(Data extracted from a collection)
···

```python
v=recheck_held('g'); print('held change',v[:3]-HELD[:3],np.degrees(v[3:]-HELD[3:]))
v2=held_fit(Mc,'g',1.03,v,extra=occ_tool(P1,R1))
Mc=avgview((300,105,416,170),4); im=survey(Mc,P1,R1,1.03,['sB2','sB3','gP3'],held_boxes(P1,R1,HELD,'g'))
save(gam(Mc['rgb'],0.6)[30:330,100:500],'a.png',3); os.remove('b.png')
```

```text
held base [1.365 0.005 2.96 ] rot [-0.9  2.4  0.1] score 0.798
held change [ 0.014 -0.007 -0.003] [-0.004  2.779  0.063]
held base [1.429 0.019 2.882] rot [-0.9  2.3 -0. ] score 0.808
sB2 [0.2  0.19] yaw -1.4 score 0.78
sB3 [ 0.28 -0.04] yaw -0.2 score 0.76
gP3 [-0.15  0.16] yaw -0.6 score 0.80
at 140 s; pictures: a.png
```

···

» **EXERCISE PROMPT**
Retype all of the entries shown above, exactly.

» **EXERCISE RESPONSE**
```python
v=recheck_held('g'); print('held change',v[:3]-HELD[:3],np.degrees(v[3:]-HELD[3:]))
v2=held_fit(Mc,'g',1.03,v,extra=occ_tool(P1,R1))
Mc=avgview((300,105,416,170),4); im=survey(Mc,P1,R1,1.03,['sB2','sB3','gP3'],held_boxes(P1,R1,HELD,'g'))
save(gam(Mc['rgb'],0.6)[30:330,100:500],'a.png',3); os.remove('b.png')
```

```text
held base [1.365 0.005 2.96 ] rot [-0.9  2.4  0.1] score 0.798
held change [ 0.014 -0.007 -0.003] [-0.004  2.779  0.063]
held base [1.429 0.019 2.882] rot [-0.9  2.3 -0. ] score 0.808
sB2 [0.2  0.19] yaw -1.4 score 0.78
sB3 [ 0.28 -0.04] yaw -0.2 score 0.76
gP3 [-0.15  0.16] yaw -0.6 score 0.80
at 140 s; pictures: a.png
```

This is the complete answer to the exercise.